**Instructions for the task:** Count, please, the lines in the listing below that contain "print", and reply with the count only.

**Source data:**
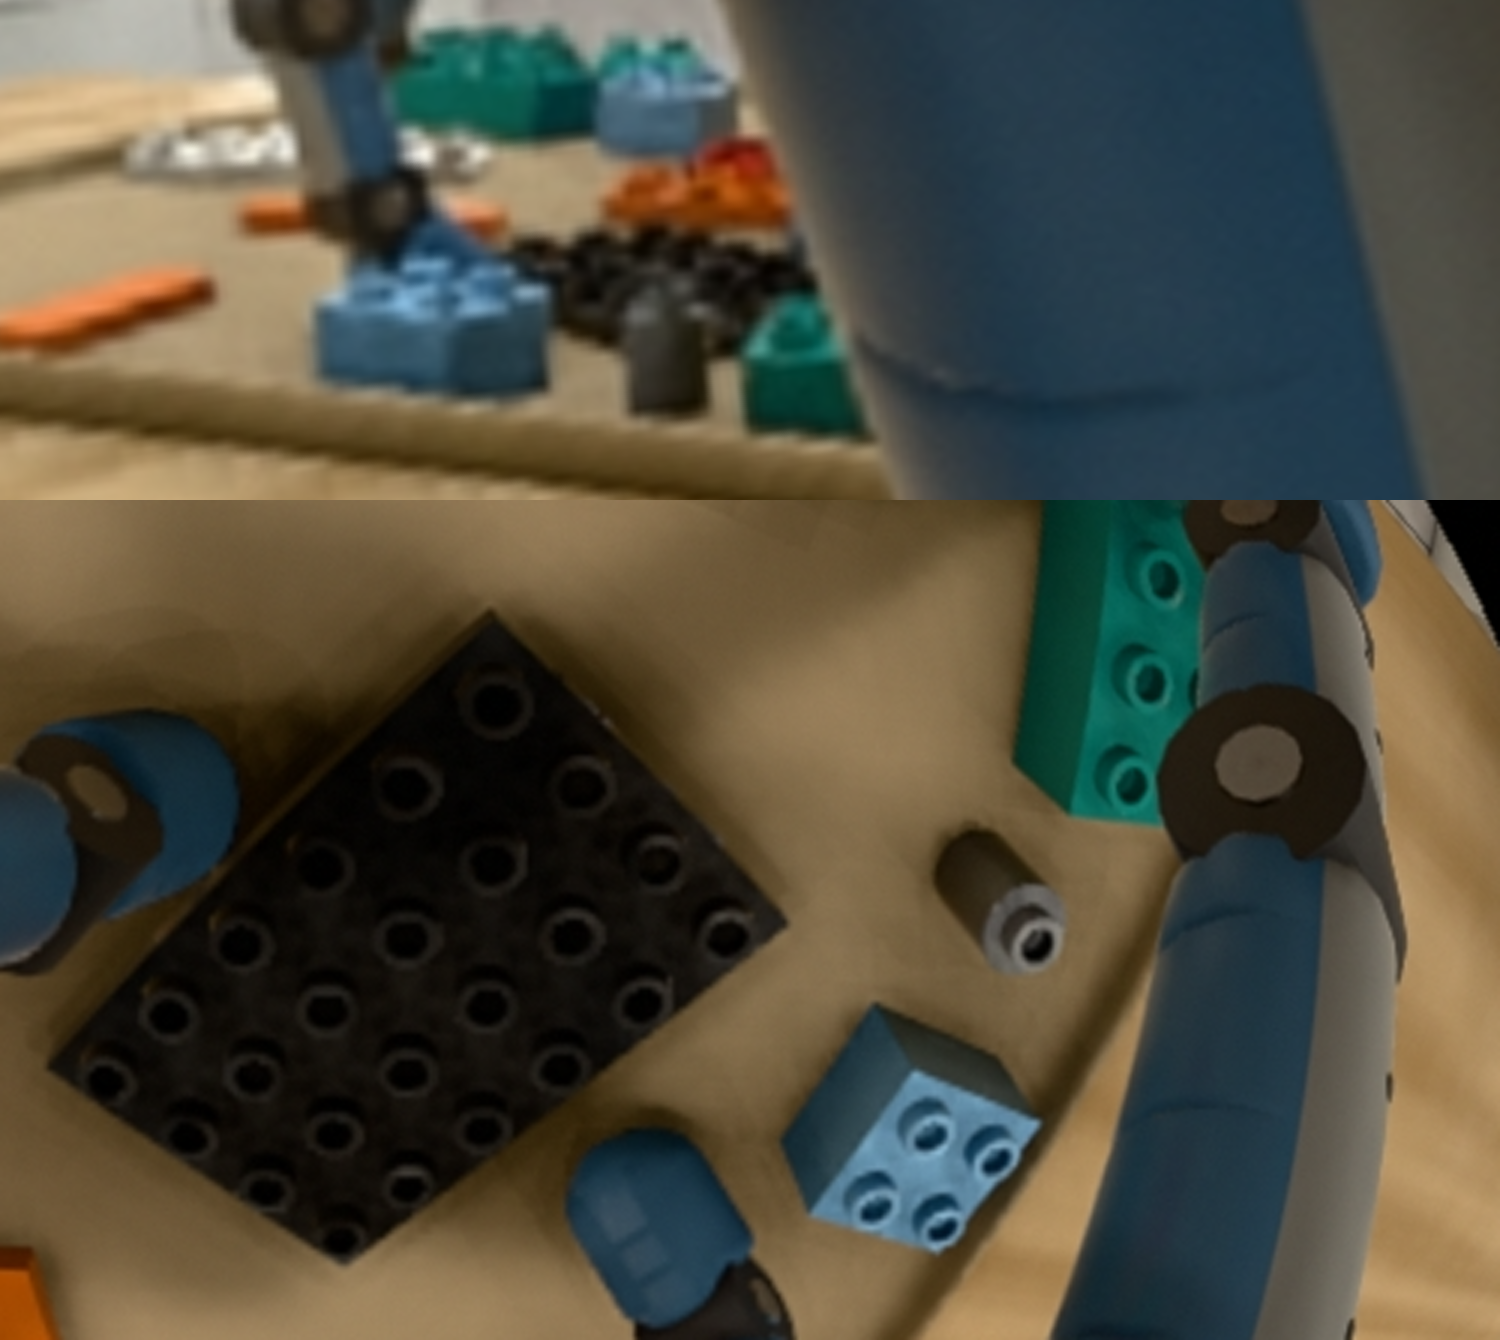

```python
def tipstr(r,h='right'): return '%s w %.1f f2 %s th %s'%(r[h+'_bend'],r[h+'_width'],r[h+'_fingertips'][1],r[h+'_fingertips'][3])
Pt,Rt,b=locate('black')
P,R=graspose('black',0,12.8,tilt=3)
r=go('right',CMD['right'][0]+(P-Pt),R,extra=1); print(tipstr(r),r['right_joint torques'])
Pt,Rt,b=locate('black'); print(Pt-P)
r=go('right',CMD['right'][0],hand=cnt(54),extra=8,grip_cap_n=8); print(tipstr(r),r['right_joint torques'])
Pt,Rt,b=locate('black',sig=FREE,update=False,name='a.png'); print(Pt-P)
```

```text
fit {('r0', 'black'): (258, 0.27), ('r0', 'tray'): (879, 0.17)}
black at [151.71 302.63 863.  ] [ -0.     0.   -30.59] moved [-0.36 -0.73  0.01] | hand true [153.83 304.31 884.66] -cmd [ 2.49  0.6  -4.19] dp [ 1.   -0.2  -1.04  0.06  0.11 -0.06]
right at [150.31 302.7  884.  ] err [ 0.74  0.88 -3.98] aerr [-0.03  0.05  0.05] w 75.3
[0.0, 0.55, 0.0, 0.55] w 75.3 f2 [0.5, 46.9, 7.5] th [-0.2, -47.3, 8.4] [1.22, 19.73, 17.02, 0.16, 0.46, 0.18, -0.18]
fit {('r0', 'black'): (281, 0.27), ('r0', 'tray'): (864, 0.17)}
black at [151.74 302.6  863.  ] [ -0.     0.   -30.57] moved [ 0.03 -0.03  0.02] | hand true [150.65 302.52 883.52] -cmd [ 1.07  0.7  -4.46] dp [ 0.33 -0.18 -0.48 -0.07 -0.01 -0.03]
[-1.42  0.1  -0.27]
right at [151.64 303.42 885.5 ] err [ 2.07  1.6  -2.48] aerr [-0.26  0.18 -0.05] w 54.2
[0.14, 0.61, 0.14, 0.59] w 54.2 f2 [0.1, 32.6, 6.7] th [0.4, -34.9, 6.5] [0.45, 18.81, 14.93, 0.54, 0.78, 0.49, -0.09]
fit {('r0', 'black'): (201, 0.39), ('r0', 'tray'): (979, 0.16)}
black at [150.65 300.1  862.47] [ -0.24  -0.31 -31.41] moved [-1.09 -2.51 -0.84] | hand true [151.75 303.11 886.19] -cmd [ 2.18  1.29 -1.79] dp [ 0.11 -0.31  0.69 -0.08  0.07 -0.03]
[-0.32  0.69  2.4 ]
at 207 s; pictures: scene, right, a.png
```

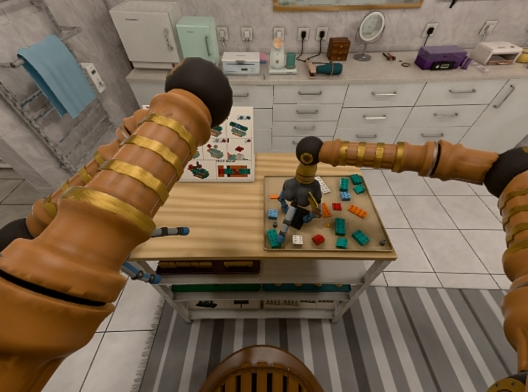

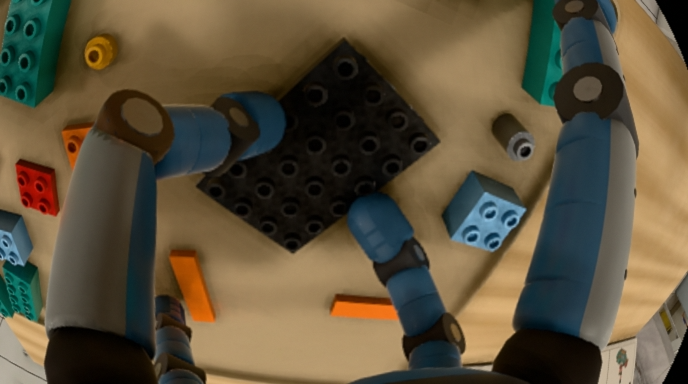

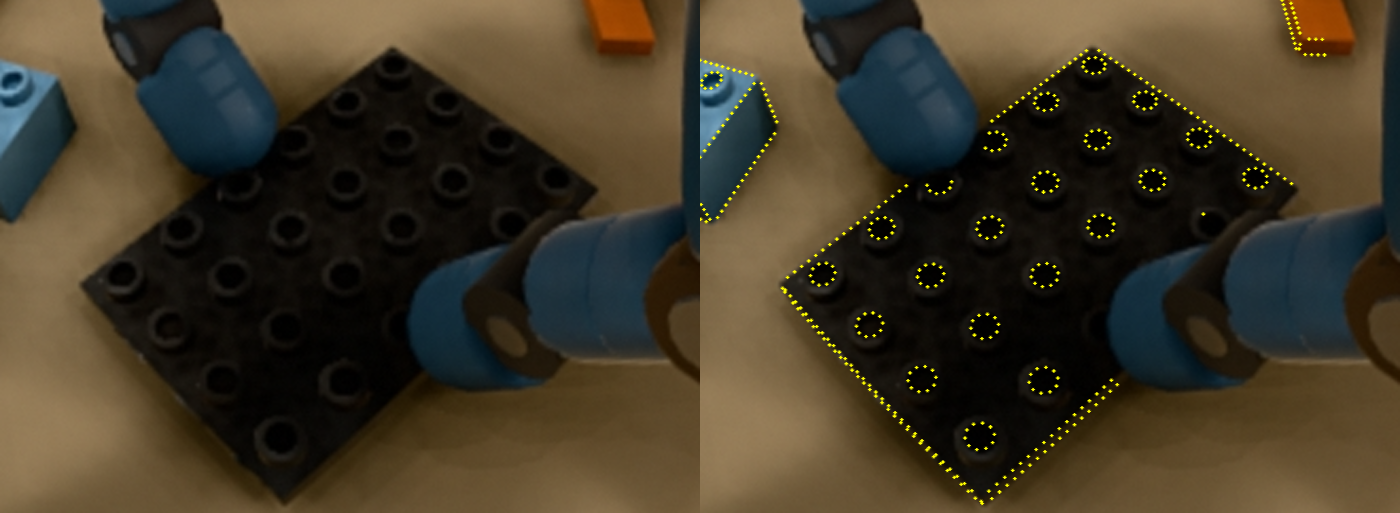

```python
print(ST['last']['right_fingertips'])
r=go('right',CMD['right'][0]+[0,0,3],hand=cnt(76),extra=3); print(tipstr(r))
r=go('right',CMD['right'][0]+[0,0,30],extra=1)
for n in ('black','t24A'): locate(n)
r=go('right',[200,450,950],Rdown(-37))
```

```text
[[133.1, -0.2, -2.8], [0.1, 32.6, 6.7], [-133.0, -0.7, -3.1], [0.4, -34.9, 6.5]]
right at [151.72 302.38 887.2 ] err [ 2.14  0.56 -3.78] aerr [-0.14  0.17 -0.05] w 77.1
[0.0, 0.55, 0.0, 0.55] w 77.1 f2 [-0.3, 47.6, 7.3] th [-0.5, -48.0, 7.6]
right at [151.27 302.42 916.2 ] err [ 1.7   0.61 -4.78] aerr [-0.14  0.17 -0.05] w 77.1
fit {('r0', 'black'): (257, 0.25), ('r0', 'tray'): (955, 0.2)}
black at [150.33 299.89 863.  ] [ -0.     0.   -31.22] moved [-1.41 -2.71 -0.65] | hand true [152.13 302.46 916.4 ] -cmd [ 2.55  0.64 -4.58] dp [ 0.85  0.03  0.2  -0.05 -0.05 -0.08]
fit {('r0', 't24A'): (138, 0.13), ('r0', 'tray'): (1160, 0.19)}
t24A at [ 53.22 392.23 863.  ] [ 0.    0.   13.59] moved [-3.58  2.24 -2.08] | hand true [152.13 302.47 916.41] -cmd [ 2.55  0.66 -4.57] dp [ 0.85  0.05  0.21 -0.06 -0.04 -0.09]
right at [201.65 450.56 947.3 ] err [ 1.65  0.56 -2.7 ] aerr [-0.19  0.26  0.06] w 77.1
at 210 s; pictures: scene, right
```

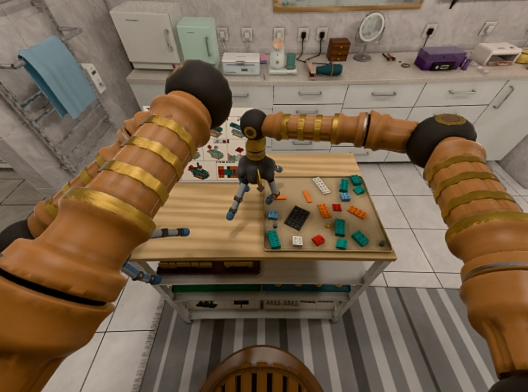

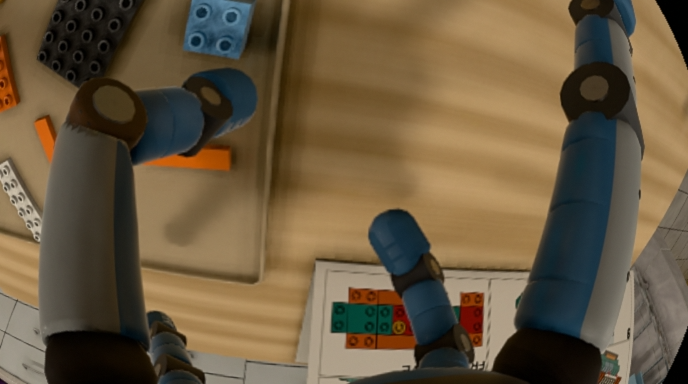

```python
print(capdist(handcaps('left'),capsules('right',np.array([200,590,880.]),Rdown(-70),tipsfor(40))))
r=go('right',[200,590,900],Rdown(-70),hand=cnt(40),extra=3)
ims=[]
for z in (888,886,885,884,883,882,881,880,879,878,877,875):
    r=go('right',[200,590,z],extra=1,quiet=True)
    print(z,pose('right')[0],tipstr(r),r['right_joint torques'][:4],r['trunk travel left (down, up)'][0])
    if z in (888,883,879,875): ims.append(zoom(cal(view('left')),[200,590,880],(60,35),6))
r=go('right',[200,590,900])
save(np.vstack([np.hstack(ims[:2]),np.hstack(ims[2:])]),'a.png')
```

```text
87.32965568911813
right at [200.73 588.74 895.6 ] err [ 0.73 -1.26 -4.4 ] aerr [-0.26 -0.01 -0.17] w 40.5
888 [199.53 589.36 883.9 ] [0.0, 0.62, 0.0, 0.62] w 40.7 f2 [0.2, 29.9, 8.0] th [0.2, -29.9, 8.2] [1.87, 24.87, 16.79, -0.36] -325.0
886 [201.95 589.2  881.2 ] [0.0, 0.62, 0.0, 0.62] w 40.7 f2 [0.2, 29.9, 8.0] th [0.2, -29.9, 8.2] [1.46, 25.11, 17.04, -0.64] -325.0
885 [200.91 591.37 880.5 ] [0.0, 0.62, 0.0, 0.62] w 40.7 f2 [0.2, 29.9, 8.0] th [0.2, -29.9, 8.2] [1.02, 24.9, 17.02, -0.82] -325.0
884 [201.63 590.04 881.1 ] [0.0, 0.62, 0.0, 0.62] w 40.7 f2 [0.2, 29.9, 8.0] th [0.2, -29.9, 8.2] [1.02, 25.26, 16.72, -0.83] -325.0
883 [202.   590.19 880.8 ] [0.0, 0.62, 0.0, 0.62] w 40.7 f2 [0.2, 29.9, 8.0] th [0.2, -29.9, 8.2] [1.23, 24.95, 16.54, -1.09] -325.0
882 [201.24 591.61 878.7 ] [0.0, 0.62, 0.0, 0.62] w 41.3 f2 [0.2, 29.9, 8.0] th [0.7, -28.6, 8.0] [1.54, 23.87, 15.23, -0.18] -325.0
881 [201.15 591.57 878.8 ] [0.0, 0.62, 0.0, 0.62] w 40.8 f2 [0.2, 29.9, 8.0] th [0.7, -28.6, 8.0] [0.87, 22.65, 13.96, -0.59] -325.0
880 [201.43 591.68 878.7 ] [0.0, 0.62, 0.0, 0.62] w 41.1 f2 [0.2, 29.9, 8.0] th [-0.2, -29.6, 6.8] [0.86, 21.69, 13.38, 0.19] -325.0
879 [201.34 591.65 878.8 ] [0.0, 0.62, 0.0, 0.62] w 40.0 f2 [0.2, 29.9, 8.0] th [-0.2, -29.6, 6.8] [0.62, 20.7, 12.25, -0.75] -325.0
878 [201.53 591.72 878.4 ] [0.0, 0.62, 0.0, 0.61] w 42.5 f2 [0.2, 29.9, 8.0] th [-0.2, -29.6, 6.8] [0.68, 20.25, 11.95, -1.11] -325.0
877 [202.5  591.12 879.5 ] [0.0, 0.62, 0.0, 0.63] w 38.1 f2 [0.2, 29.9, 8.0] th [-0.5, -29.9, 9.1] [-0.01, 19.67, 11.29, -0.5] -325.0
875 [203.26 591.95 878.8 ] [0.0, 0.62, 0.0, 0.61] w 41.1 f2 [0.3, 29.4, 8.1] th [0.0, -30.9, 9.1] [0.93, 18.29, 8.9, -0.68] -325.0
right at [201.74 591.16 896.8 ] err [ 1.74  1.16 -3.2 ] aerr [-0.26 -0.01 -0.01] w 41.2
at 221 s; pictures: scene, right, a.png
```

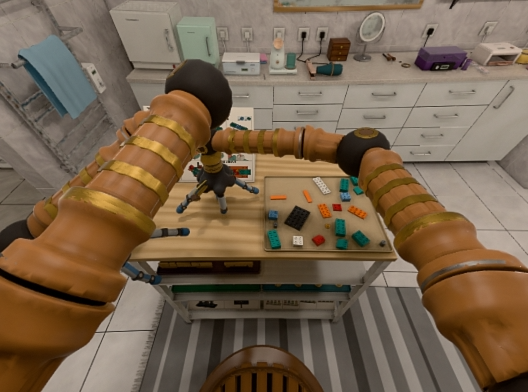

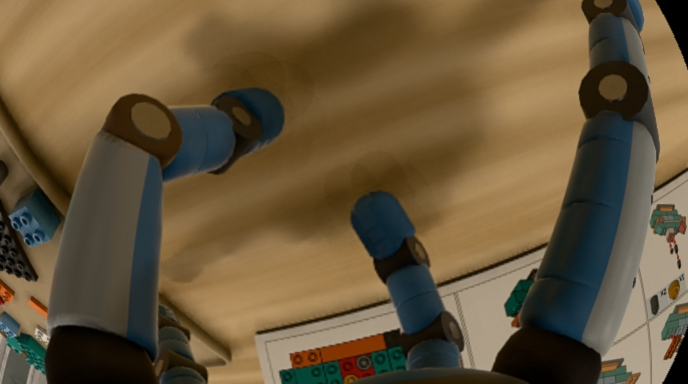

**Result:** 8